Ce sont des tableaux habituellement considérés d'importance secondaire, sur lesquels les visiteurs ont tendance à jeter un regard distrait. Cependant, ces représentations exercent immanquablement sur moi une grande fascination, parce qu'elles accordent au silence et au vide tout leur pouvoir d'évocation. Elles ne véhiculent aucune réponse du dehors, aucune séduction, aucune solution et s'adressent directement à la vie intérieure du spectateur.
Là où certains trouveraient peut-être matière à s'ennuyer, je reste subjuguée. Oui, dans un monde sursaturé d'images, de sollicitations, de sons, je leur trouve l'immense avantage de faire appel à tout un monde de possibles.
L'ennui, ce n'est pas le vide apparent.
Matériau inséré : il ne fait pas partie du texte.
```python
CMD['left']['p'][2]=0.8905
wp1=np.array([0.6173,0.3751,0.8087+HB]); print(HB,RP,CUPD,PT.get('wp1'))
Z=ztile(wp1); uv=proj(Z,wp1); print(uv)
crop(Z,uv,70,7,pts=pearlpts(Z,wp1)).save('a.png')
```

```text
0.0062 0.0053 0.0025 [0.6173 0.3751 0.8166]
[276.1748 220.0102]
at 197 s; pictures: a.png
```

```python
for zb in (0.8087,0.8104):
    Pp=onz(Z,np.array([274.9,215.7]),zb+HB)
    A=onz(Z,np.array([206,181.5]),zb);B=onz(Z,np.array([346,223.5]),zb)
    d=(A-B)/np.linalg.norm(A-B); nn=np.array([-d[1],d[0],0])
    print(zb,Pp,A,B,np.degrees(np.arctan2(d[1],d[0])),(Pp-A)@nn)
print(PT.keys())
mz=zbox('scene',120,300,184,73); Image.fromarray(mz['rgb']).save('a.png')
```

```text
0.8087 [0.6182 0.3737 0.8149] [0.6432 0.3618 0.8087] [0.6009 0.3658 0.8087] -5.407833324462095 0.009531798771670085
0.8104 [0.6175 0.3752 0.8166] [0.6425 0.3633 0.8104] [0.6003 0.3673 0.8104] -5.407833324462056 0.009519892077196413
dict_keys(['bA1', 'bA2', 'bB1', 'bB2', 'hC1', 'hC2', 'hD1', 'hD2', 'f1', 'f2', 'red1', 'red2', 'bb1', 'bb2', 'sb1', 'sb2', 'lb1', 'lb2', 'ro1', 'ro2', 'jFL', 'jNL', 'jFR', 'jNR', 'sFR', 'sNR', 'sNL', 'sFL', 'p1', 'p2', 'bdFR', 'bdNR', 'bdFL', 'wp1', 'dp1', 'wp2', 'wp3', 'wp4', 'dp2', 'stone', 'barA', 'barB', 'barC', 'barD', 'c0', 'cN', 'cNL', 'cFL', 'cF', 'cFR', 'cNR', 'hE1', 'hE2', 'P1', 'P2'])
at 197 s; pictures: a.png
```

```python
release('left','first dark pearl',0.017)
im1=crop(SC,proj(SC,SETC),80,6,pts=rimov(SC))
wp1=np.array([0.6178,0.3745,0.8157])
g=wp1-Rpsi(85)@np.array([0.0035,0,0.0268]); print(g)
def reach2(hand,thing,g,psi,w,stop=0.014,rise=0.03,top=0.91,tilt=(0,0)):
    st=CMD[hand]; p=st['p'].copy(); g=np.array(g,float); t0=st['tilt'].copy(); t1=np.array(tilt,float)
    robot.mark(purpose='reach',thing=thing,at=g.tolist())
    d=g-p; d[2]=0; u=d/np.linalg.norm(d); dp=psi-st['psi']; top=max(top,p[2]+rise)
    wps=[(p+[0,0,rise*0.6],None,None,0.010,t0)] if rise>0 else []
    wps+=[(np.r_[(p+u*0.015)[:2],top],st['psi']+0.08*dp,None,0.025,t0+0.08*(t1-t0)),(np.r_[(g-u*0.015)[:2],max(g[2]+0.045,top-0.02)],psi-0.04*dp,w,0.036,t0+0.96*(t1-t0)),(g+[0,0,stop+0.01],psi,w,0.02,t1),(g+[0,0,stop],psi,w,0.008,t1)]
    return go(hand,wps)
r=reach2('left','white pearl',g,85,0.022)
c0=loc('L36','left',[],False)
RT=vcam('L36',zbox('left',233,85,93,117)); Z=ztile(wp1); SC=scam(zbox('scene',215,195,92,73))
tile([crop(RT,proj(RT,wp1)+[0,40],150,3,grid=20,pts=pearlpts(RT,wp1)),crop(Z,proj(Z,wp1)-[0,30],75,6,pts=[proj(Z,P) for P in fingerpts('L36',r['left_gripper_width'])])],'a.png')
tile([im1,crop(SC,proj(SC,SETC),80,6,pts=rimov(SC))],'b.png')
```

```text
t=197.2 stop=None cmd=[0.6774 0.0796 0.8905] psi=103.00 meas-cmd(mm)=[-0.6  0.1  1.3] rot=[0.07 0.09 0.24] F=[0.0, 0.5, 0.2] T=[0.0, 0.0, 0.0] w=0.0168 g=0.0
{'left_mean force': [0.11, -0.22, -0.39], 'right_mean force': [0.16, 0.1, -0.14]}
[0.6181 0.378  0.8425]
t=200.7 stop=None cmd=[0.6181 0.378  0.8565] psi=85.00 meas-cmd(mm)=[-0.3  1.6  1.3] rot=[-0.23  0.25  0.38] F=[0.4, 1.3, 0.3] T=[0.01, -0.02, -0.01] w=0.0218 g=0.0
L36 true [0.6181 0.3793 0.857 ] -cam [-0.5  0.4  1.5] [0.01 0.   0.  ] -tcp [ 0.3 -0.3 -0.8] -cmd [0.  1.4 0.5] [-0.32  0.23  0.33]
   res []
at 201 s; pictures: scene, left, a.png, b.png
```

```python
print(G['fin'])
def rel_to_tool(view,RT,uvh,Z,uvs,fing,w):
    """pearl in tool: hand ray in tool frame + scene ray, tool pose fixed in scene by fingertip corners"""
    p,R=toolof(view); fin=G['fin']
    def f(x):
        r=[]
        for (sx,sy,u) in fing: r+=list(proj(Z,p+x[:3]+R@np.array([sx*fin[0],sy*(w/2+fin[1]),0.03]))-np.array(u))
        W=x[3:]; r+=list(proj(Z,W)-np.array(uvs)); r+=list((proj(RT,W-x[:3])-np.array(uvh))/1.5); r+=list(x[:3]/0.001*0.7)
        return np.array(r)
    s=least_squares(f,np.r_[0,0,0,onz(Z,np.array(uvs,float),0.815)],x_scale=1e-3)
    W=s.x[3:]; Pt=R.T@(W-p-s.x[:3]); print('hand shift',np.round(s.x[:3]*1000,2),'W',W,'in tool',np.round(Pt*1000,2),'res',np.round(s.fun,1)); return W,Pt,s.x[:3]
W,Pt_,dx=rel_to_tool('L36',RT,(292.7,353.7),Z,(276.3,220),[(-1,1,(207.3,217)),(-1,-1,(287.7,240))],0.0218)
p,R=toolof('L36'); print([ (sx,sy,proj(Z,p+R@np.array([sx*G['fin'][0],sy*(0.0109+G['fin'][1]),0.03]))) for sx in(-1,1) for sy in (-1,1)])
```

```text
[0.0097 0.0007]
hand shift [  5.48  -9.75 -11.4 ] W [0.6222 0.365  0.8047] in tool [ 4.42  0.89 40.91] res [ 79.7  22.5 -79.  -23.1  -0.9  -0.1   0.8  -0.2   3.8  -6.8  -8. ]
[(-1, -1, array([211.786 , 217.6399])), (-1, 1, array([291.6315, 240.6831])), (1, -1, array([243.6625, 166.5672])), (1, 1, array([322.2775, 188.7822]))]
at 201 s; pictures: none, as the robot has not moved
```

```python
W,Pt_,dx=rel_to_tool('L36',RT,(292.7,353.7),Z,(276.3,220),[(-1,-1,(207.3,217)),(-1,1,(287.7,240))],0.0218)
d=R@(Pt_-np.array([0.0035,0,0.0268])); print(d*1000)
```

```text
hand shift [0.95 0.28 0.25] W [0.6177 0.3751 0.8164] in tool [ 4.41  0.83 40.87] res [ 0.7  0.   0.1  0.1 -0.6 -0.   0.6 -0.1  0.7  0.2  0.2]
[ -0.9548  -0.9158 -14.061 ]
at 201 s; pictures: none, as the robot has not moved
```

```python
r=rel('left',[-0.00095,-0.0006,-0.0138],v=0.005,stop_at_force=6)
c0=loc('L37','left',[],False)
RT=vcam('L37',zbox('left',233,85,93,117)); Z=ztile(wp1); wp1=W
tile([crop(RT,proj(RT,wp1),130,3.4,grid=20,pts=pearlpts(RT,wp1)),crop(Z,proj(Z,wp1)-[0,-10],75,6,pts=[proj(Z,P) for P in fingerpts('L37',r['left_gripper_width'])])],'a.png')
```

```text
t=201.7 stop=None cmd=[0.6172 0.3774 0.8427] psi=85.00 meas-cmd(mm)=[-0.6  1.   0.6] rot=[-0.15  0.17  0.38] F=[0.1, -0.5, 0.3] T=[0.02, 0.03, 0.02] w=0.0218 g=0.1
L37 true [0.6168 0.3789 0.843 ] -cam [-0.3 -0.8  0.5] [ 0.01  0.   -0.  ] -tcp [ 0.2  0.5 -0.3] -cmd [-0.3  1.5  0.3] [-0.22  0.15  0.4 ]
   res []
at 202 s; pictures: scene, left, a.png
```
L'ennui, c'est sans doute quand toutes les réponses sont données, toutes les cases comblées, et quand l'imagination s'étiole parce qu'elle ne trouve pas matière à être stimulée.
Le plus fascinant de la vie, ce sont peut-être les intervalles, l'ensemble de ces moments où quelque chose est sur le point de se passer, mais ne se passe pas encore, et où il vaut la peine d'attendre et de laisser libre cours à ce qui doit se faire. L'espace-temps - l'espace tout court - entre un événement et un autre, entre un inspir et un expir, et où la vie, en apparence immobile, ne cesse de palpiter.